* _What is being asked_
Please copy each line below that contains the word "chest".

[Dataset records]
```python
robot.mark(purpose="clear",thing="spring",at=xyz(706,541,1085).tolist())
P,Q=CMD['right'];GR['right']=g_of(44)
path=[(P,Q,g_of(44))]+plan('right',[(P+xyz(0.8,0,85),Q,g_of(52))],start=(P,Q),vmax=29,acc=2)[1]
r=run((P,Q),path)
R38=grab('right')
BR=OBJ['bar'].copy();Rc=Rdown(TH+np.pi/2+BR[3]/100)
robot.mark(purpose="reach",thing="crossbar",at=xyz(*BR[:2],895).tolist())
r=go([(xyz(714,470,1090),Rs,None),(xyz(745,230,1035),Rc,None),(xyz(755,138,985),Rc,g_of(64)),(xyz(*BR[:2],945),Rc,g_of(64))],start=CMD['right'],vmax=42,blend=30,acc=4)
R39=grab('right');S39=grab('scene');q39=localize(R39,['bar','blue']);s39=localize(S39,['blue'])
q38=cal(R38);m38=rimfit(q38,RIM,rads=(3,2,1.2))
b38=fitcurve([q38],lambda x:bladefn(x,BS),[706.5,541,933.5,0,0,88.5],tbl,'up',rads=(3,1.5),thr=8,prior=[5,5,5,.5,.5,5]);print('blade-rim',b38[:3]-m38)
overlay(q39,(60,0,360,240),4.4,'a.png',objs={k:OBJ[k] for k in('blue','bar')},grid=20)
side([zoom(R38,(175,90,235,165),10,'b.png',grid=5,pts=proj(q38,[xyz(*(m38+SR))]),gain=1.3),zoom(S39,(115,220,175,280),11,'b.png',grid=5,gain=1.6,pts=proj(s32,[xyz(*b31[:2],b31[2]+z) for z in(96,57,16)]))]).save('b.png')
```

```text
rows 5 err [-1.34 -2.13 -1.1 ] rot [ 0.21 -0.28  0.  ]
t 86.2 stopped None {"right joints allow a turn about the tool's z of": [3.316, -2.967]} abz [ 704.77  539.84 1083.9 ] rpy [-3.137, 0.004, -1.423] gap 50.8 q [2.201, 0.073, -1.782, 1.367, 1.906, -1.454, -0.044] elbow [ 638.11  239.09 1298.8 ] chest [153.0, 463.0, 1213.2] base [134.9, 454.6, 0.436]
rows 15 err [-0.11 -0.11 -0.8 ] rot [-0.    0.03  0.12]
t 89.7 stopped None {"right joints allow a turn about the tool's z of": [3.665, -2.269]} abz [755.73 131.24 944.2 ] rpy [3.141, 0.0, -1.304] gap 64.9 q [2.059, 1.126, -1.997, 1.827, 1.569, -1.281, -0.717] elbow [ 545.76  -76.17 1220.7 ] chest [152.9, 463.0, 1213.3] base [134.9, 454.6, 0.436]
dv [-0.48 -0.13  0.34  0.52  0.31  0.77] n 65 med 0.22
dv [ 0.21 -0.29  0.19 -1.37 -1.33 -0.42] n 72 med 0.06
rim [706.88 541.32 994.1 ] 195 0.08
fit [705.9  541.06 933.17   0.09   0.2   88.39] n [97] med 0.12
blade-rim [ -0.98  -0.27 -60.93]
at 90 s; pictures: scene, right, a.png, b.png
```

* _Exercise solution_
t 86.2 stopped None {"right joints allow a turn about the tool's z of": [3.316, -2.967]} abz [ 704.77  539.84 1083.9 ] rpy [-3.137, 0.004, -1.423] gap 50.8 q [2.201, 0.073, -1.782, 1.367, 1.906, -1.454, -0.044] elbow [ 638.11  239.09 1298.8 ] chest [153.0, 463.0, 1213.2] base [134.9, 454.6, 0.436]
t 89.7 stopped None {"right joints allow a turn about the tool's z of": [3.665, -2.269]} abz [755.73 131.24 944.2 ] rpy [3.141, 0.0, -1.304] gap 64.9 q [2.059, 1.126, -1.997, 1.827, 1.569, -1.281, -0.717] elbow [ 545.76  -76.17 1220.7 ] chest [152.9, 463.0, 1213.3] base [134.9, 454.6, 0.436]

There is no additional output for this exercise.